In the worst dreams, she doesn’t have the problem. He can’t see his back, but he knows what’s there: the rough honeycomb shapes, and, waiting, their spadelike little heads.

The walls are smooth. He can’t rub against them. The babies are restless. The mother just sits there, smugly repeating her own taxonomy: “Pipa pipa,” she croaks. “Pipa pipa.”

Lil P

It’s hot in Scarsdale, but Lil P still sports his thick red beanie –he won’t be caught without his colors. These three boys in black, he thinks, must be sweating even more.

“Looks like some APA chump come downtown all alone!” says the lead.

“Y’all MLA punks best back up offs,” snaps Lil P. “Your pages is numbered.

They go cold. “Nobody disses our style,” snaps one, stepping up, but the lead restrains him.

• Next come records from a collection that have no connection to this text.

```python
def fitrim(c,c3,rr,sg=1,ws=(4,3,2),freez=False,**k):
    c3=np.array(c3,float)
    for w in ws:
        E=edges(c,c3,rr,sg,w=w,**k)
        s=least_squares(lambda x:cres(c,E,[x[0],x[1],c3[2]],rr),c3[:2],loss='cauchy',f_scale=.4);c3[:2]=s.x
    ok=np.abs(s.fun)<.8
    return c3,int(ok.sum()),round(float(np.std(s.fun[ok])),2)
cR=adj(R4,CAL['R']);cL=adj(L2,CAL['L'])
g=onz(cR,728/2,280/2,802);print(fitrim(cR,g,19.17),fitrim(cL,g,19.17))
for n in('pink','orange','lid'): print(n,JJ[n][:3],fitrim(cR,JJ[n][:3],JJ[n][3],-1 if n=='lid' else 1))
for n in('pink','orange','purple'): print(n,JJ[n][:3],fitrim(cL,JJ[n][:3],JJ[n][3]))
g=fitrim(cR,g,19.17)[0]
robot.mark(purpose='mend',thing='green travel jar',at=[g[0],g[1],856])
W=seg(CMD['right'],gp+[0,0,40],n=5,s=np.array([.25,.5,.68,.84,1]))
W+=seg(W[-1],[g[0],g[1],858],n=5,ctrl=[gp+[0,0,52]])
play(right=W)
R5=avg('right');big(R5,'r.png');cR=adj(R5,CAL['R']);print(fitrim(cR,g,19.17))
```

He and P both hear it: somebody’s rig bumping, nearby…

Then the Turabian hoods roll around the corner, grinning, and all of them break sweat anew.

Gracie

“I’ll put the lilies–” Helena begins.

“Put them over there,” orders Mister Fannon. His thin hands should move languorously; they don’t.

“Why’d we have to get the Bossy Funeral Home?” mutters Gracie.

“Helena wanted it.” Sven shrugs. “Said she needed direction.”

“I looked through that catalog,” Helena’s saying. “I was thinking about the Millennium?”

“Not for a cremation, honey!” says Fannon. “You just get a nice pine box–the Excelsior, say–and spend the extra money on a trip for yourself. That’s what Ben would’ve wanted, am I right?”

They don’t go in for nonsense at the Bossy Funeral Home.

Courtney

“It’s not like I don’t want to learn,” says Courtney. “I mean, I can spell… But I am in college, so I expect I’m going to get corrected on grammar, or whatever, I expect some red ink–”

“Which they don’t use,” says Violet.

“Exactly! They use green ink because somebody,” Courtney says, “somebody with a sinecure, wrote a memo about how we associate red with bad and that–that completely misses the point. It just makes them look like a bunch of jackoffs.”

“I think you mean ‘jacksoff,'” says Violet.

“They got to you too!” Courtney shrieks. “You’ve been contaged!”